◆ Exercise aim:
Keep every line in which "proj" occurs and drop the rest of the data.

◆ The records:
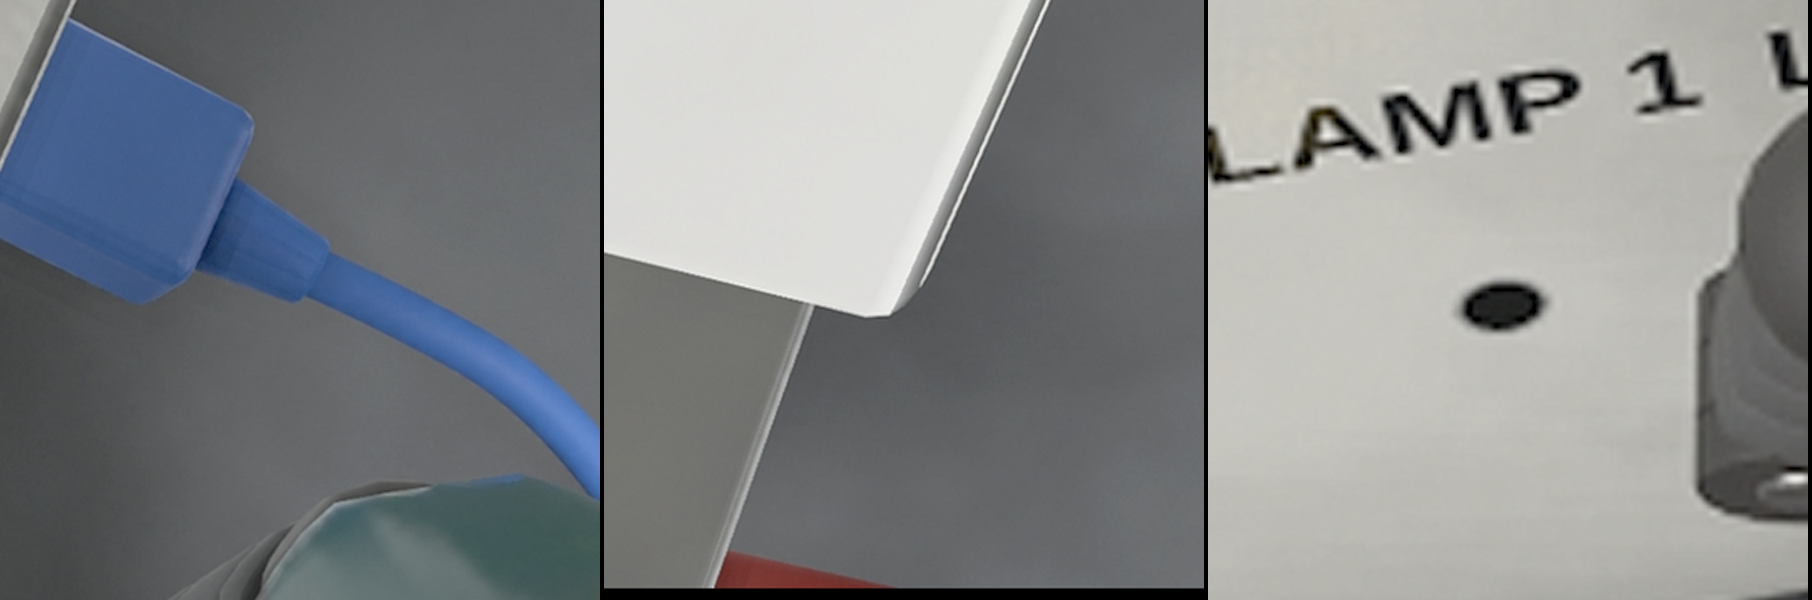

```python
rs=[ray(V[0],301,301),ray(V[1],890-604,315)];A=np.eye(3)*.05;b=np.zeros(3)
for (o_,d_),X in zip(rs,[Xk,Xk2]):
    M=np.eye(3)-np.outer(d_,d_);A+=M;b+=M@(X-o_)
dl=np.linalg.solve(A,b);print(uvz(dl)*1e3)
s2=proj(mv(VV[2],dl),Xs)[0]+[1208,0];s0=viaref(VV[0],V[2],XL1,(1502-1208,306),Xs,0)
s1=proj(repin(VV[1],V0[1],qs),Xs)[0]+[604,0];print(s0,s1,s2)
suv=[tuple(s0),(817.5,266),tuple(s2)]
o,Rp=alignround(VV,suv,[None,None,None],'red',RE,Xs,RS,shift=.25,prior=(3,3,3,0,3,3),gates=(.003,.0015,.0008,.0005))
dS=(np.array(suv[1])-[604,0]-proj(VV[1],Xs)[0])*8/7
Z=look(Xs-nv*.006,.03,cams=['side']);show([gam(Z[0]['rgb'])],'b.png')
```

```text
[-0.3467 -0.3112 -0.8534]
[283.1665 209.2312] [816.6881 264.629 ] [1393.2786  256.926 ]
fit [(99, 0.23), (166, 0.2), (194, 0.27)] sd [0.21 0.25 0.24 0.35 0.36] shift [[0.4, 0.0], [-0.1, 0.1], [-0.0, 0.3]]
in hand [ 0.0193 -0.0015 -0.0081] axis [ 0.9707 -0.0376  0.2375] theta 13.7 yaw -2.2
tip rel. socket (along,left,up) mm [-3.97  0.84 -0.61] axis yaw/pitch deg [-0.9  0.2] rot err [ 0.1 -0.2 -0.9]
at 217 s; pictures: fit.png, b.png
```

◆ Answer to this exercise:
s2=proj(mv(VV[2],dl),Xs)[0]+[1208,0];s0=viaref(VV[0],V[2],XL1,(1502-1208,306),Xs,0)
s1=proj(repin(VV[1],V0[1],qs),Xs)[0]+[604,0];print(s0,s1,s2)
dS=(np.array(suv[1])-[604,0]-proj(VV[1],Xs)[0])*8/7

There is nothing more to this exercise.